Der vollständige Leitartikel: Dass die Deutsche Bahn sich mit
einer ihrer beiden Gewerkschaften auf einen neuen Tarifvertrag
geeinigt hat, ist die beste Vorweihnachtsnachricht in diesem
Dezember. Kein Bahnstreik, jedenfalls kein absehbarer, das bedeutet
relativ stressfreies Reisen - sofern Bahnfahren zur Weihnachtszeit
überhaupt stressfrei möglich ist. Es gibt mehr Geld für die
Bahn-Beschäftigten, das ist klar. Das Paket, das das Unternehmen
zusammen mit der Gewerkschaft EVG auf den Tisch gelegt hat, enthält
aber noch mehr. Zum wiederholten Mal haben beide Seiten einen Vertrag
vereinbart, der ziemlich modern ist: In der zweiten Stufe ab Januar
2021 können die Bahnbeschäftigten wählen, ob sie mehr Geld, mehr
Freizeit oder mehr Urlaub haben wollen. Das setzt sichtbar Maßstäbe.
Die Bahngewerkschaft ist nicht die erste, die in Tarifverträgen ein
solches Modell ausprobiert hat. Die IG Metall und Verdi haben bereits
ähnliche Vereinbarungen getestet. Mit Erfolg: Wie eine Auswertung der
letzten Tarifrunde bei der Bahn zeigt, entschied sich gut die Hälfte
der Beschäftigten für zusätzlichen Urlaub. Die andere Hälfte nahm das
zusätzliche Geld, und ein kleiner Rest von zwei Prozent wählte die
Arbeitszeitverkürzung. Das zeigt Zweierlei. Erstens: Die
Individualisierung und Flexibilisierung setzt sich auch bei
Tarifrunden durch. Es gibt nicht mehr den einen Abschluss für alle.

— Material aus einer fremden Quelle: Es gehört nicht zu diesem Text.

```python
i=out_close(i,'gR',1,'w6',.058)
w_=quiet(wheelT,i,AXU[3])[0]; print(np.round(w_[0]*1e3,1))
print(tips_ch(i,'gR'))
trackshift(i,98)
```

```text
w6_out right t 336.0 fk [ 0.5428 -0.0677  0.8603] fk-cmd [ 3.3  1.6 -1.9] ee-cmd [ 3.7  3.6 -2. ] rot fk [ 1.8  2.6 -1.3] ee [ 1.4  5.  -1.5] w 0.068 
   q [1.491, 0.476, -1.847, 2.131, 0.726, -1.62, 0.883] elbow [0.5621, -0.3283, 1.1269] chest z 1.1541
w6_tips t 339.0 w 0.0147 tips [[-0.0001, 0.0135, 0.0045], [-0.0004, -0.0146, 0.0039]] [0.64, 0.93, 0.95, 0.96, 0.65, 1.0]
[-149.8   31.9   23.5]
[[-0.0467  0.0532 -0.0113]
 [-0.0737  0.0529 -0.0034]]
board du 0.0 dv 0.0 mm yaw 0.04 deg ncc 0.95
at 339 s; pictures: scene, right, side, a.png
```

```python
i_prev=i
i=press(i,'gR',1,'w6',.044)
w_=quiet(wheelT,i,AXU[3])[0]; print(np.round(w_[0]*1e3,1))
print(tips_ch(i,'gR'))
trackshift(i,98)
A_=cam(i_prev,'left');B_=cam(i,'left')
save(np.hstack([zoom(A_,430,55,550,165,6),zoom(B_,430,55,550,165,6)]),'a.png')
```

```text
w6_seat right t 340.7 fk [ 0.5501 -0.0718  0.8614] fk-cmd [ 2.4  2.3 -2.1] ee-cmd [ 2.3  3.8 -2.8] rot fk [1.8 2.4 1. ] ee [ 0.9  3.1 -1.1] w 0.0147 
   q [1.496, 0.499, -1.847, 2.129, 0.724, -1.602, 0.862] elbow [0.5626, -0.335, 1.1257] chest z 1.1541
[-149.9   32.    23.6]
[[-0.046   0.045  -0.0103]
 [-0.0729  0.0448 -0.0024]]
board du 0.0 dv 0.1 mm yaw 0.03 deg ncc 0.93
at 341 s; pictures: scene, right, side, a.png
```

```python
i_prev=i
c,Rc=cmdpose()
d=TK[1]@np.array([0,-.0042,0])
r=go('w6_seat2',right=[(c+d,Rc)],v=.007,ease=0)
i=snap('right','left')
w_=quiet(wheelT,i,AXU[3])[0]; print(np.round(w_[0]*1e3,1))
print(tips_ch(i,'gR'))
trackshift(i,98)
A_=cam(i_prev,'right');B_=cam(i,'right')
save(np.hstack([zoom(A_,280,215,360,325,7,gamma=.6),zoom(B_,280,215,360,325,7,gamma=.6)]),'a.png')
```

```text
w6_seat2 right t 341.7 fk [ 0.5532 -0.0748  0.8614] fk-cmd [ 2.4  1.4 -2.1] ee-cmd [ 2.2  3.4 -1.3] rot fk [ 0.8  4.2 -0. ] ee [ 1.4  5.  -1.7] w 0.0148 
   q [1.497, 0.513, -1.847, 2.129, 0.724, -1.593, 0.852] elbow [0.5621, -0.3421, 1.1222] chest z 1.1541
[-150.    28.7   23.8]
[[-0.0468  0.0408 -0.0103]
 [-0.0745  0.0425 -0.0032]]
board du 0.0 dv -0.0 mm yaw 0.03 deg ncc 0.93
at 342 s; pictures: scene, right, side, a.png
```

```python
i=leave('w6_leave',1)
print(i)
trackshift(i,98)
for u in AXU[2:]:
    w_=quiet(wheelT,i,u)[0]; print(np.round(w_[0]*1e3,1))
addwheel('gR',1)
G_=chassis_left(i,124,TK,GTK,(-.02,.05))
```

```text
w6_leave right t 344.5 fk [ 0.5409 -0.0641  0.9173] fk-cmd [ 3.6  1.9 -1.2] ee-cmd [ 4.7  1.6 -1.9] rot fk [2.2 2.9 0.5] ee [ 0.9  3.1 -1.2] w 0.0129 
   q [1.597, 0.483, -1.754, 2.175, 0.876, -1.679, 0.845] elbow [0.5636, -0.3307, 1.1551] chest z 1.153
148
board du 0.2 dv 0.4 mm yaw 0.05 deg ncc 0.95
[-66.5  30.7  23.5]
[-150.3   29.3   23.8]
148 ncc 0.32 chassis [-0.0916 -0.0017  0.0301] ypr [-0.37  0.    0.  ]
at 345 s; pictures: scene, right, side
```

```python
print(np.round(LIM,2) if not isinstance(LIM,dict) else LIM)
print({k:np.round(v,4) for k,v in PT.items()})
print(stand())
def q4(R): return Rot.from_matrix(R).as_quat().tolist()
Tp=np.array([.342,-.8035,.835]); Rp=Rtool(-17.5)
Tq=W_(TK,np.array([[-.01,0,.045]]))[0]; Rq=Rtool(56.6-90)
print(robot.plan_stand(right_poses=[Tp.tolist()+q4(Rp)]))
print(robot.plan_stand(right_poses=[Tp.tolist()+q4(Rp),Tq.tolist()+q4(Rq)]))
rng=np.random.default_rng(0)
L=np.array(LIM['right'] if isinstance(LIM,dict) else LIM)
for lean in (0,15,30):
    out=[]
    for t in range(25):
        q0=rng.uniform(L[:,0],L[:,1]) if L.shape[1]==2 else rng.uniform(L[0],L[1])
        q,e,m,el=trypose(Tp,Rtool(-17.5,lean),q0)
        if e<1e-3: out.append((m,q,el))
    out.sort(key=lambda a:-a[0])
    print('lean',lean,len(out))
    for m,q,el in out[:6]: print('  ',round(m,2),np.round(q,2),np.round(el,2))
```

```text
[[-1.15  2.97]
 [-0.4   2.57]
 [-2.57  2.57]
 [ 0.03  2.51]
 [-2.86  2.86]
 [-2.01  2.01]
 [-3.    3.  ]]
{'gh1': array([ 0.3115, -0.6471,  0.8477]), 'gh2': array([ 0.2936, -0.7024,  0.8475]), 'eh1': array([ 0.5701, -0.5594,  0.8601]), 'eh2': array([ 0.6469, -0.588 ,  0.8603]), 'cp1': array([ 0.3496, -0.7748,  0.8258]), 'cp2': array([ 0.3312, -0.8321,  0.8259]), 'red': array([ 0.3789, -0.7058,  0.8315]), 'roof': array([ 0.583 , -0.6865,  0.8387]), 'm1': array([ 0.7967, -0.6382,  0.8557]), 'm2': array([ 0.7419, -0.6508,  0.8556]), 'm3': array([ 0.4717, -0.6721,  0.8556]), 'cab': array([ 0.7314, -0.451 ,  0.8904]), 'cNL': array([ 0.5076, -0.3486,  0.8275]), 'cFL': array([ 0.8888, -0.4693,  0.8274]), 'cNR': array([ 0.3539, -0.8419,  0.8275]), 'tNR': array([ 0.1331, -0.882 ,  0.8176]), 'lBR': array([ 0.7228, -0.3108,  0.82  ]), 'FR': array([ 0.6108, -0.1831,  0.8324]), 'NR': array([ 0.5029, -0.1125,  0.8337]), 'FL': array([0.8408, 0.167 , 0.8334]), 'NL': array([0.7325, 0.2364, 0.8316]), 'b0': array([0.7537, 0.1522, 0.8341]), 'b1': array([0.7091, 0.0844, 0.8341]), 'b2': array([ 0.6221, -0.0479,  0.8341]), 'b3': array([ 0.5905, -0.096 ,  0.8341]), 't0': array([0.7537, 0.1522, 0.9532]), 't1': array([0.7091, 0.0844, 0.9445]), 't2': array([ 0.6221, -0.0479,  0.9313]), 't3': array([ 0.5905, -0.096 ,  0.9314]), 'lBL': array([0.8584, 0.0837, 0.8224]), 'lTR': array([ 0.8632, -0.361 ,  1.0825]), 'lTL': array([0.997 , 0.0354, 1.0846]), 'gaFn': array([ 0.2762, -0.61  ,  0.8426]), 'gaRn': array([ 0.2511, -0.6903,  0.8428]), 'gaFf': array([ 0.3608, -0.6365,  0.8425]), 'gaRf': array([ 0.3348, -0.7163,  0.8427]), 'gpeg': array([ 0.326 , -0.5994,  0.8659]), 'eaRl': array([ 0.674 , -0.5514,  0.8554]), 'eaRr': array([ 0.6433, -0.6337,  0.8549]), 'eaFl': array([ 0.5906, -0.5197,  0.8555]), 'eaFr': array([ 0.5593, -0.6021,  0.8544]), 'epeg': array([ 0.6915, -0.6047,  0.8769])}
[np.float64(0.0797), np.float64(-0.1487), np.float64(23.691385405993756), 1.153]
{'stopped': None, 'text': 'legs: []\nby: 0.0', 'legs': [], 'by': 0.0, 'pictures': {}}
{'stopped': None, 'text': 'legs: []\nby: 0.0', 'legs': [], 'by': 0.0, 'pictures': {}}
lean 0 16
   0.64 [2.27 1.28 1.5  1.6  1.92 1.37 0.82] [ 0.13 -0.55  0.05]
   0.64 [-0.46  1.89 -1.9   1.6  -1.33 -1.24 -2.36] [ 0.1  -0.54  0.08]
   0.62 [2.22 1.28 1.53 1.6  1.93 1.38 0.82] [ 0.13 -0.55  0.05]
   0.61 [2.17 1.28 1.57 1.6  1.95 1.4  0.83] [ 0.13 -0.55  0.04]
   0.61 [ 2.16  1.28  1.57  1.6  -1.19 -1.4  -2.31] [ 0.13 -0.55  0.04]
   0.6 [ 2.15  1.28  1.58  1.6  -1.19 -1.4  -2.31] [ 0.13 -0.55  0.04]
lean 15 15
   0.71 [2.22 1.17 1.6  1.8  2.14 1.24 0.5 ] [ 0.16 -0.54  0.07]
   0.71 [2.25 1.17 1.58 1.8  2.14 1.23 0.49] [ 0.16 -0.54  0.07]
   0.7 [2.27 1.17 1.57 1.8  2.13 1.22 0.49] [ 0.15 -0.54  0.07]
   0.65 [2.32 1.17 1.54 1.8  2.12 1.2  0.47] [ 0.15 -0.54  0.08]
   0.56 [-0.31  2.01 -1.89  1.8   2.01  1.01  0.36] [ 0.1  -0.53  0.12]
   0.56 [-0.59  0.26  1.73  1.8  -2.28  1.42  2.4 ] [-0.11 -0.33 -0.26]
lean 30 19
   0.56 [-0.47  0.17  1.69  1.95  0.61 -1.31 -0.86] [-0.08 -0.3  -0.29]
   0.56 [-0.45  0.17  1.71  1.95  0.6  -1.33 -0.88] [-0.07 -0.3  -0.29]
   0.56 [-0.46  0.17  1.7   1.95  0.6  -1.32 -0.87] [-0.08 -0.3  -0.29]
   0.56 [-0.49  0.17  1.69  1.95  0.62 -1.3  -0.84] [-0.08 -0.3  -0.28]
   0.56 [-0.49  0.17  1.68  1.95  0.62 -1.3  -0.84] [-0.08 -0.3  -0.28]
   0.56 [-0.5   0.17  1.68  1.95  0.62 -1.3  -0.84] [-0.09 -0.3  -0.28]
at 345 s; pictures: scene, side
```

Die Bedürfnisse von alten und jungen Mitarbeitern, von Singles und
Eltern sind höchst unterschiedlich. Gut, dass Gewerkschaften und
Arbeitgeber das begreifen. Gut, dass Arbeitnehmer wählen können. Für
Arbeitgeber macht das die Personalplanung ganz bestimmt nicht
einfacher, das ist richtig. Aber auch sie sollten ein Interesse an
zufriedenen Mitarbeitern haben. Mit differenziert verhandelten
Tarifverträgen können sie etwas zurückgeben - im Austausch für die
wachsende Flexibilität, die sie ihren Mitarbeitern abverlangen. Die
können es sich in Zeiten des Fachkräftemangels inzwischen leisten,
neue Forderungen zu stellen. Das führt zur zweiten Erkenntnis: In der
Arbeitswelt brechen - nicht erst seit gestern, aber doch in
wachsendem Tempo - jahrzehntelange fest gefügte Strukturen auf.
Arbeitszeiten entsprechen nicht mehr dem Schema "nine to five".
Gleichzeitig wird der Arbeitsdruck größer: Arbeitnehmer müssen mehr
Arbeit in kürzerer Zeit bewältigen. Sie konkurrieren mit Robotern und
Künstlicher Intelligenz. Das Bedürfnis nach Auszeiten wird da
verständlicherweise größer. In Ehen und Partnerschaften, in denen
immer häufiger beide Teile arbeiten, wächst außerdem das Bedürfnis
nach gemeinsamer Zeit. Dabei geht es nicht nur schlicht um Freizeit
und Erholung, sondern auch um Zeit, um beispielsweise Angehörige zu
pflegen. Kurz: Die Prioritäten bei vielen Arbeitnehmern verschieben
sich gerade. Kluge Gewerkschaften - und kluge Arbeitgeber - sollten
sich bemühen, diese Wünsche der Arbeitnehmer zu berücksichtigen. Das
ist sicherlich kompliziert, es ist auch nicht zum Nulltarif zu haben,
weshalb hart gerungen werden muss. Gleichzeitig ist es aber absolut
notwendig. Wenn wir immer älter werden und immer länger arbeiten
können und zum Teil auch müssen, dann muss es Modelle geben, die dies
erträglich machen. Dass das grundsätzlich geht, das zeigen
Tarifverträge wie der bei der Deutschen Bahn. Wenn solche Vorbilder
obendrein dazu führen würden, dass weniger Arbeitgeber aus
Tarifverträgen flüchten, weil sie ihren Wert erkennen und mehr auf
die Wünsche ihrer Belegschaft hören, dann hätten alle Seiten etwas
davon.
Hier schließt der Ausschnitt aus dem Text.